C’è allora bisogno di recuperare una dimensione etica – ma anche poetica –
in questo sport così
amato. Soprattutto per non tradire le speranze di tutti quei bambini e
giovani che, nel correre dietro
un pallone, sperimentano la bellezza e l’intensità della vita nel suo essere
fatica e promessa, sogno,
impegno, stupore.
Luigi Ciotti l'Unità
17 luglio 2010
I boss nel pallone
Il pallone rotola dove dicono i boss. Attivissimi nel costruire e disfare
squadre e campionati, perché
dal calcio ricavano denaro, consenso e coperture politiche. Nel Sud, ma anche in
Lombardia e nel
Lazio. Un giro d’affari e di interessi che coinvolge più di trenta clan,
raccontato nei dettagli da Le
mafie nel pallone, dossier di Libera presentato ieri a Roma dal fondatore
dell’associazione, Don
Luigi Ciotti. La relazione, curata dal giornalista Daniele Poto, è fitta di
numeri, nomi e date. Prove
evidenti del marcio che infesta i campionati minori, fino a contagiare serie B e
serie A. Non certo
una novità per Don Ciotti, che ammonisce: “Mi stupisco di chi si stupisce, da
sempre le mafie
controllano le squadre di calcio. Oggi più che mai gestiscono il calcio
scommesse, condizionano le
partite, usano lo sport per cementare legami con la politica, riciclano soldi”.
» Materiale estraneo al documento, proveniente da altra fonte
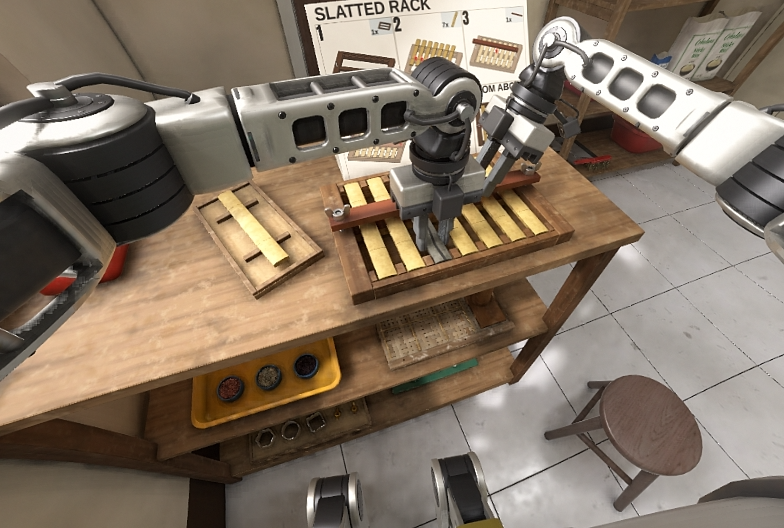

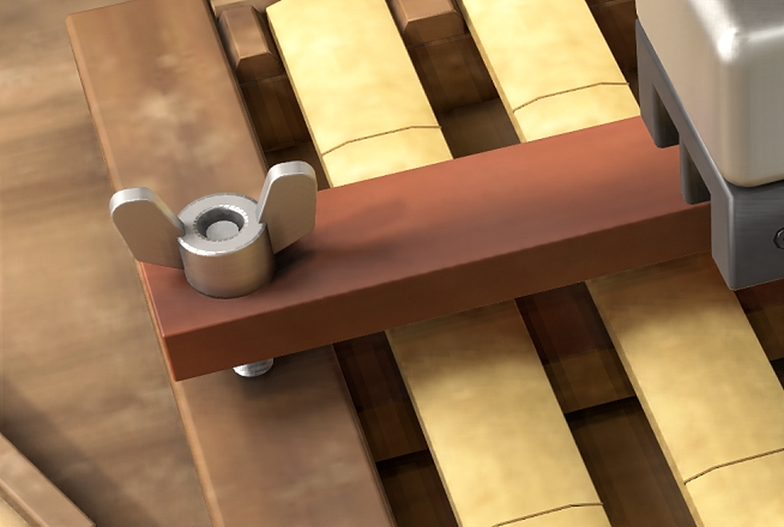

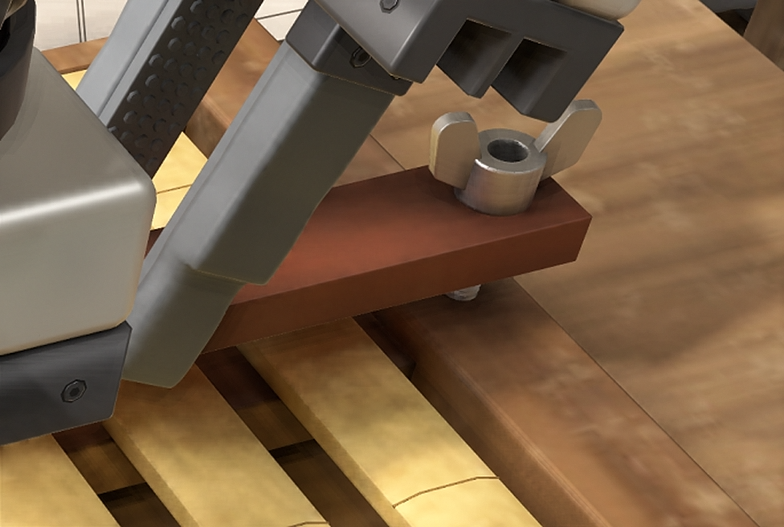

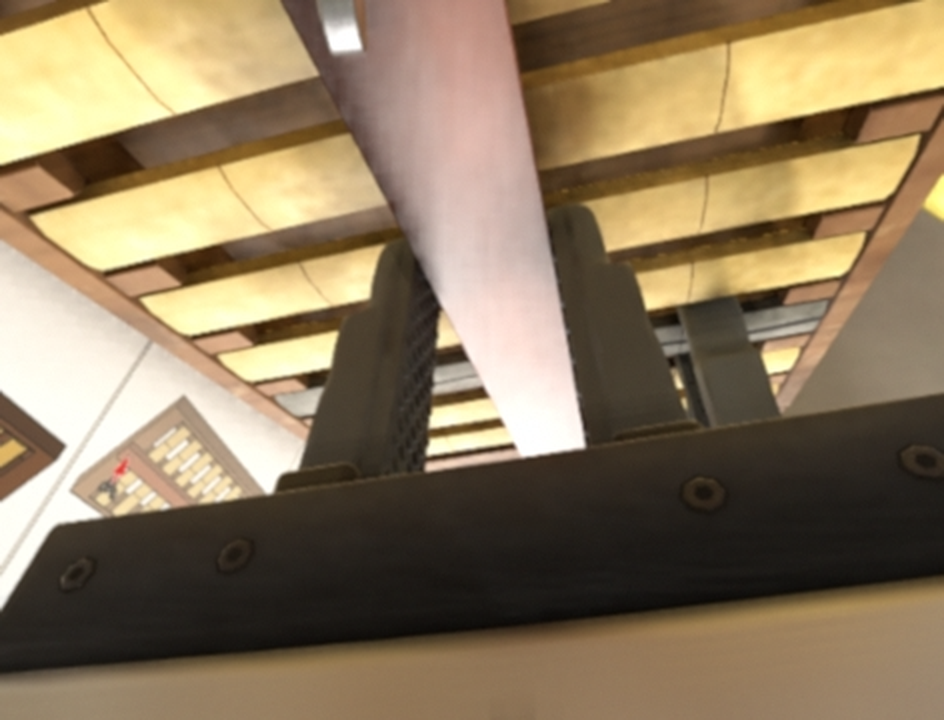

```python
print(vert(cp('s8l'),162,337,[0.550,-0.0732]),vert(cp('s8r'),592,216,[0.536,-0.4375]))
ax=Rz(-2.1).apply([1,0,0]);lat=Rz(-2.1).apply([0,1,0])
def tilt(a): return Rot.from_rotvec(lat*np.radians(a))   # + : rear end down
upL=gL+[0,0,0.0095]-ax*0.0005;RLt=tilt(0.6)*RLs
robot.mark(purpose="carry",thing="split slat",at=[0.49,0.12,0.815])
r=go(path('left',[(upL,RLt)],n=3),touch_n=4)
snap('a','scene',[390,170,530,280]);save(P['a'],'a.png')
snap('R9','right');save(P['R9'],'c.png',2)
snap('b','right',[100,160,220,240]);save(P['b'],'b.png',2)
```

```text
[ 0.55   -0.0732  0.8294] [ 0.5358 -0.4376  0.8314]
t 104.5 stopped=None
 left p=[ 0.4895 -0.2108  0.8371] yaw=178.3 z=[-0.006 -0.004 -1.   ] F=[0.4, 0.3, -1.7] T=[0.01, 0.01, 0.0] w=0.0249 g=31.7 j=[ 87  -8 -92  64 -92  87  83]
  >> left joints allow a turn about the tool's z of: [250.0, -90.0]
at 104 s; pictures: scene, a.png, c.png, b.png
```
E non solo: “Il calcio giovanile viene usato dalle mafie
anche per arruolare nuova manovalanza, come confermato da tanti
collaboratori di giustizia”. Tante ragioni per un fenomeno che coinvolge nomi
eccellenti. “Alla
spartizione della torta del calcio partecipa il gotha della mafia” sottolinea il
dossier: dai Lo Piccolo
ai Casalesi, per passare dai Mallardo e dai Misso, sino ad arrivare ai Pesce e
ai Santapaola. La pietra
angolare del degrado è il caso del Potenza Calcio, attorno a cui si dipana il
dossier.
Il caso Potenza. Nell’autunno 2009 il Potenza gioca in Prima Divisione (la
vecchia serie C1),
anche con discrete ambizioni. Ma il 23 novembre 2009 il patron della
società, Giuseppe Postiglione,
finisce in manette, assieme ad otto tra dirigenti di altre società e
collaboratori del club. Tra questi
c’è Antonio Cossidente, uno dei capi storici del clan dei Basilischi. Un
sodalizio criminale nato nel
1994 come costola delle ‘ndrine calabresi dei Pesce e dei Serrano, ma in buoni
rapporti anche con la
camorra. A chiedere l’arresto di Postiglione e dei suoi sodali per associazione
a delinquere,
finalizzata alla frode sportiva, è stato il procuratore antimafia, Francesco
Basentini. Il quadro
delineato da Basentini dopo due anni di indagini è inquietante: il Potenza è una
società collegata, o
quantomeno connivente, con ‘ndrangheta e camorra, guidata da un presidente che
si prodiga per
aggiustare i risultati delle partite e guadagnare dal calcio scommesse.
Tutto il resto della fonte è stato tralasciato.